Dans le film de Faruk Aksoy, le contraste entre le sultan ottoman et l’empereur byzantin est effectivement saisissant. D’un côté, Mehmet le Conquérant est dépeint comme un homme pieux, concentré à l’extrême sur sa victoire menée au nom de Dieu, parfois secoué de doutes tandis que l'empereur Constantin XI est imbu de sa personne, aimant la luxure et la manigance.

Le film montre les byzantins dansant durant le siège de leur cité et se réjouissant des morts turcs tandis que des jeunes femmes à moitié nues servent les repas impériaux et prennent des bains avec l’empereur, au physique pataud, bien loin de la prestance ottomane. “Ce n’est pas du tout ce qui se passait à l’époque” explique Koray Durak.

"Il y avait une séparation hommes-femmes au sein de la société byzantine". Quid aussi des 3 jours de pillages accordés par le sultan après la prise de la ville mais totalement absents du film.

"Si un film fait de tels efforts pour dépeindre rigoureusement la complexité de l'Empire ottoman et le sultan comme un être humain, capable de douter, ne devrait-il pas en faire autant pour l’autre côté", se demande la critique de film Emine Yildirim qui regrette au final, le "nationalisme extrême" de ce film. 

Alors que nous sommes en colère par les descriptions humiliantes et orientalistes de l’Orient dans les films occidentaux, nous devrions au moins avoir la décence de ne pas commettre les mêmes erreurs."

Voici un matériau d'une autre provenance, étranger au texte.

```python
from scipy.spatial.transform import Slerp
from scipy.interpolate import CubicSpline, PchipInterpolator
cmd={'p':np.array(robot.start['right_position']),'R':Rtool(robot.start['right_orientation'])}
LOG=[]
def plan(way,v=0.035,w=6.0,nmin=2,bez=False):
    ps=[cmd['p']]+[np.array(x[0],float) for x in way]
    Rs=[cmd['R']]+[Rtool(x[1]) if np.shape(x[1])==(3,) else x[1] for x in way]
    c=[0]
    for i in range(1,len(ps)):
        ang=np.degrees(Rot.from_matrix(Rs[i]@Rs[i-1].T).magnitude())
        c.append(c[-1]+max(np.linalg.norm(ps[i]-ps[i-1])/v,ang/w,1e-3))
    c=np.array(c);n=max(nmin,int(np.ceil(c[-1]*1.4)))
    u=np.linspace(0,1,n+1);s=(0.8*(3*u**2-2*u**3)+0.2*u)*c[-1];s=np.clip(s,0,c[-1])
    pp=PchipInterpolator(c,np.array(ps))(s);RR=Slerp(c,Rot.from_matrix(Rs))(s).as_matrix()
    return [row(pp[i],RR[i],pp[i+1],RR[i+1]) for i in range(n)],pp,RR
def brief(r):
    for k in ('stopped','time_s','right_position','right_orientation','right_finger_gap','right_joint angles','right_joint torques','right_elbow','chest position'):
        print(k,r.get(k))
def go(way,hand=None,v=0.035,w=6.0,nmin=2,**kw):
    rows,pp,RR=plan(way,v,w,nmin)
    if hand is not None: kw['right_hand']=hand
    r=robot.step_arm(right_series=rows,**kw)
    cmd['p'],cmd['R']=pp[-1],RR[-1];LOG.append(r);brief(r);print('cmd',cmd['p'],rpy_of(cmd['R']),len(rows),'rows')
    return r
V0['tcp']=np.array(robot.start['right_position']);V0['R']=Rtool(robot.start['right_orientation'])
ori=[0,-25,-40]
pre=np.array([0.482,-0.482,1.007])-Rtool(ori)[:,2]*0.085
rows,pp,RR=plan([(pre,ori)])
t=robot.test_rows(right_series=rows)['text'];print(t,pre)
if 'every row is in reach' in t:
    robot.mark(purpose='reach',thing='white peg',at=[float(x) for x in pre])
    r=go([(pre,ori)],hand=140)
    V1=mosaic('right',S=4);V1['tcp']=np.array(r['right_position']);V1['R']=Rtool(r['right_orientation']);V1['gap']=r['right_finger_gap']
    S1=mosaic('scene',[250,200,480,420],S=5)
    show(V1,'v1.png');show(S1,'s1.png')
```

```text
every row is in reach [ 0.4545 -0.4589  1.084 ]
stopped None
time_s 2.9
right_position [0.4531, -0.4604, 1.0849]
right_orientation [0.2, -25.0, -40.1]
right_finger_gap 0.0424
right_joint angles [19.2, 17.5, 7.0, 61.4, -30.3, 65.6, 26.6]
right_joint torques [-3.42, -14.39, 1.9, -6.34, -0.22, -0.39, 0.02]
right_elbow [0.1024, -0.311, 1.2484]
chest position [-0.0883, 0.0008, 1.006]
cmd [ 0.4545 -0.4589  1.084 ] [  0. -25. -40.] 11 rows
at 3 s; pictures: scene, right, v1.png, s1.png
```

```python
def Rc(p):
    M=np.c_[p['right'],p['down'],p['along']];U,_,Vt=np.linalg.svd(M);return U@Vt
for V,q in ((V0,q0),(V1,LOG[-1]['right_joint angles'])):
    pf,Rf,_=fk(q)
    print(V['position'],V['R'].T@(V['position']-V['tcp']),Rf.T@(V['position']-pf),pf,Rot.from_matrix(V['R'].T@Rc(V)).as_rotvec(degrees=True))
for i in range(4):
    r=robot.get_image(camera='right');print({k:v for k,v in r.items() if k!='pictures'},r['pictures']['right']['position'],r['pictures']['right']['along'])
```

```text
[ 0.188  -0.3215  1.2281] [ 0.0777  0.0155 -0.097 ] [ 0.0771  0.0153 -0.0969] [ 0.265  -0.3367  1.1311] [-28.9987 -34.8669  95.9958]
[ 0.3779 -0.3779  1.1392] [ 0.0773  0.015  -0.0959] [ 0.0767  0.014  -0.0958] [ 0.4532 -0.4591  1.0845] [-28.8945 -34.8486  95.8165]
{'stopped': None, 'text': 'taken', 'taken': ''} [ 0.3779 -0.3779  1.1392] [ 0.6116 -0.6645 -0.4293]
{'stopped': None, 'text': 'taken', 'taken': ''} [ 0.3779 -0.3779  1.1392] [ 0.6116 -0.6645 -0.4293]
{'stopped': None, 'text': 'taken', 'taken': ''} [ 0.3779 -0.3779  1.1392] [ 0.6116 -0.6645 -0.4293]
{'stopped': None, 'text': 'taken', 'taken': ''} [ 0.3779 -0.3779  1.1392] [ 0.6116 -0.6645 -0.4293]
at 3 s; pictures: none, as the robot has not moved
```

Avant même sa sortie outre-Rhin, le film a provoqué la colère d’une association chrétienne allemande, Via Dolorosa, qui a appelé à son boycott. Pour l’historien Koray Durak, ces réactions sont exagérées. "Autant la vision turque des Byzantins est dépassée, autant l’image des Turcs dépeints par les nationalistes grecs comme des êtres barbares et cruels est fausse."